Erm. Perhaps neither that cool nor that charming. We are speaking of ice fishing here! Isn't that cool and charming enough for a hot afternoon?
An ode therefore! To the dauntless brethren and cistern of the ice auger!
You may shoot a round of golf with your goofy neighbor Rolf,
or smack handballs 'round until your fingers bleed.
You may pump your mountain bike up the peak named after Pike,
and I'm sure we'll all applaud the mighty deed.

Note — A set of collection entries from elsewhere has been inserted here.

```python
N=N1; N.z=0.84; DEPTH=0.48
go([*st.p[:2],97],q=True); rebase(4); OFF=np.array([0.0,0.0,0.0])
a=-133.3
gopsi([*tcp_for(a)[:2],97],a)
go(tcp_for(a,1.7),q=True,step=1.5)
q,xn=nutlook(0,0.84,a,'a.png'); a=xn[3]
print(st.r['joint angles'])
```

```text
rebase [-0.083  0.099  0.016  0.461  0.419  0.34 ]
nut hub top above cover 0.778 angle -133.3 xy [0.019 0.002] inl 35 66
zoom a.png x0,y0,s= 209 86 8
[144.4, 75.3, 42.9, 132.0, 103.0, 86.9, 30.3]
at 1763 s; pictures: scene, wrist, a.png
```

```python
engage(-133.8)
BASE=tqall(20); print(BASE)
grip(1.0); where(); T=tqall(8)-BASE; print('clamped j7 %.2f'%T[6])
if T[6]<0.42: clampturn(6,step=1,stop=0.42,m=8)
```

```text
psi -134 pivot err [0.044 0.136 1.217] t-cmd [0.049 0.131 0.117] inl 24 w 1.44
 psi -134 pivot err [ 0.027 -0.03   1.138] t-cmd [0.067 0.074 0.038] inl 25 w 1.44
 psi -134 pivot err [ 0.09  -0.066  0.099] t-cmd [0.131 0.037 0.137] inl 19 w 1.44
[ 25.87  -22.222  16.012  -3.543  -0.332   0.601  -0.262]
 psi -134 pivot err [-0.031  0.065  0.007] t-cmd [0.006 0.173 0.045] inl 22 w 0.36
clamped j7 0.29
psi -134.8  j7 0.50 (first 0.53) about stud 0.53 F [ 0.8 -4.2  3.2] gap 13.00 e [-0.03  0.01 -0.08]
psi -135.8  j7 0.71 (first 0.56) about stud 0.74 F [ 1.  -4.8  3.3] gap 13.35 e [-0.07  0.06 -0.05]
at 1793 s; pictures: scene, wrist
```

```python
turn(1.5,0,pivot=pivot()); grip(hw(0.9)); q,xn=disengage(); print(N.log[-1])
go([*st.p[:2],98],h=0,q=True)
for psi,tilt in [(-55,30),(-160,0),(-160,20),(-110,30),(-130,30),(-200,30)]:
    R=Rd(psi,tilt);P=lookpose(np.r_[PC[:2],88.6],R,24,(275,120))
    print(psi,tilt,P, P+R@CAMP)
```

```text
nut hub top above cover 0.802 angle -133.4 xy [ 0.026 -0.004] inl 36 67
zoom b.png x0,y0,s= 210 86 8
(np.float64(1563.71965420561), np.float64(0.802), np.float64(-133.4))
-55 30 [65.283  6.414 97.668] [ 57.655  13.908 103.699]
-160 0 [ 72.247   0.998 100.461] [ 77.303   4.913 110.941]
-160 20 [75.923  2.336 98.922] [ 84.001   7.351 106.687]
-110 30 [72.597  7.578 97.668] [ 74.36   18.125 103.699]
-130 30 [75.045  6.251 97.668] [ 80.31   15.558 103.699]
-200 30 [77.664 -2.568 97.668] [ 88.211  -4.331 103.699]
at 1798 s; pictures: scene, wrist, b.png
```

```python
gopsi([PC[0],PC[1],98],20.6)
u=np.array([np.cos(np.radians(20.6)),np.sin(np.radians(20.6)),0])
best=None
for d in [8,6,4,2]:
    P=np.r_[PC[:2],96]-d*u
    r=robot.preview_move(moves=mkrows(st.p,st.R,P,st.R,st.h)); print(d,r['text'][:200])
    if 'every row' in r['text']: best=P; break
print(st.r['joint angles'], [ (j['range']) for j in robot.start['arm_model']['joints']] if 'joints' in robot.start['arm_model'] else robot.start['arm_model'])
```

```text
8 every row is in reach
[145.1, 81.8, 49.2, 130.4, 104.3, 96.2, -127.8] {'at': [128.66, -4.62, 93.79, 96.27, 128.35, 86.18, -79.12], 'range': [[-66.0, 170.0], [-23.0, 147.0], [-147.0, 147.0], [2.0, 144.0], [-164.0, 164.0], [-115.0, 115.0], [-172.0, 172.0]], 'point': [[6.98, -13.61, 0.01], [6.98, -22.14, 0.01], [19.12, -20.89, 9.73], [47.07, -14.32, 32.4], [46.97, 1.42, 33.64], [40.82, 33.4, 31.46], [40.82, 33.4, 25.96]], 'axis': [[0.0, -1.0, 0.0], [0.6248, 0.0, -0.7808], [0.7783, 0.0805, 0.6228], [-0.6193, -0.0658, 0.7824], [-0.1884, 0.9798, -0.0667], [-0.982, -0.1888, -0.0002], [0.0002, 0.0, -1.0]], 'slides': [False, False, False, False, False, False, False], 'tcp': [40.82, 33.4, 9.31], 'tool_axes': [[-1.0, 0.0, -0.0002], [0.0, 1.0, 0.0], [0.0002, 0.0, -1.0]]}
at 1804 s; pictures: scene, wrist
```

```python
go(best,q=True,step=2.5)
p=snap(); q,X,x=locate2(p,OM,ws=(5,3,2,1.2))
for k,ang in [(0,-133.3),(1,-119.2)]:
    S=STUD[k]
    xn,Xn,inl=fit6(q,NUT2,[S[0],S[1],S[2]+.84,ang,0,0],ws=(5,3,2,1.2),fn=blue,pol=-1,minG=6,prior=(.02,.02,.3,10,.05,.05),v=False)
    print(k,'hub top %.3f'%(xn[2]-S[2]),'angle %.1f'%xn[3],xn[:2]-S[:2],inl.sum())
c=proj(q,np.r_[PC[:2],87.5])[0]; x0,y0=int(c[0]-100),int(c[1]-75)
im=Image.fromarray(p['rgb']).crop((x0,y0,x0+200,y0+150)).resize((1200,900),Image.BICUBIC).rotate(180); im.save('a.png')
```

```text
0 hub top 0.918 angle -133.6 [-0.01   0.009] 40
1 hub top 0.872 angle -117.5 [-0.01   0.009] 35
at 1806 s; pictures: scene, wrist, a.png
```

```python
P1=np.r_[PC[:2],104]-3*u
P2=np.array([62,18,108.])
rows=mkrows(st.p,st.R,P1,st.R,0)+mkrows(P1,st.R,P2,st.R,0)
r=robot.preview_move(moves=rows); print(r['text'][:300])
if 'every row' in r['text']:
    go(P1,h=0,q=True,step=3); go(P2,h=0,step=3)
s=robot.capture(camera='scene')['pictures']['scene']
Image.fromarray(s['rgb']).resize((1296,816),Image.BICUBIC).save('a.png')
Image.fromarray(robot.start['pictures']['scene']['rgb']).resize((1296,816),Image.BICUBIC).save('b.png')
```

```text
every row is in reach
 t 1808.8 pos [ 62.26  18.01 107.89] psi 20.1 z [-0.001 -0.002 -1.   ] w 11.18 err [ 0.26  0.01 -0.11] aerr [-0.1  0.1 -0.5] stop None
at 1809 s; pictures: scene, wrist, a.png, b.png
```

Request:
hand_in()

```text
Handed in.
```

You may hunt the antlered moose, you may perforate a goose,
or with bow in hand confront the ring necked pheasant.
But a sportsman's not a hero t'il he fishes in sub-zero
temperatures that lesser men would find unpleasant.
There is nothing quite as nice as to lumber 'cross the ice
when the northern lights are shimmering o'er the pole.
With your tip-ups and your thermos and frost bitten epidermis
and a double headed axe to chop the hole.
On your upturned spacklin' pail there you'll squat through sleet and hail,
and snow so deep that folks can't see your hat.
And some may call you "nuts", and some "a silly putz",
Though you've never caught a trout and never will, I doubt,
that the prospect of a catch is what will tug ya,
to the frozen lake each season; no you do it for the reason,
it's the only place your spouse won't go to bug ya.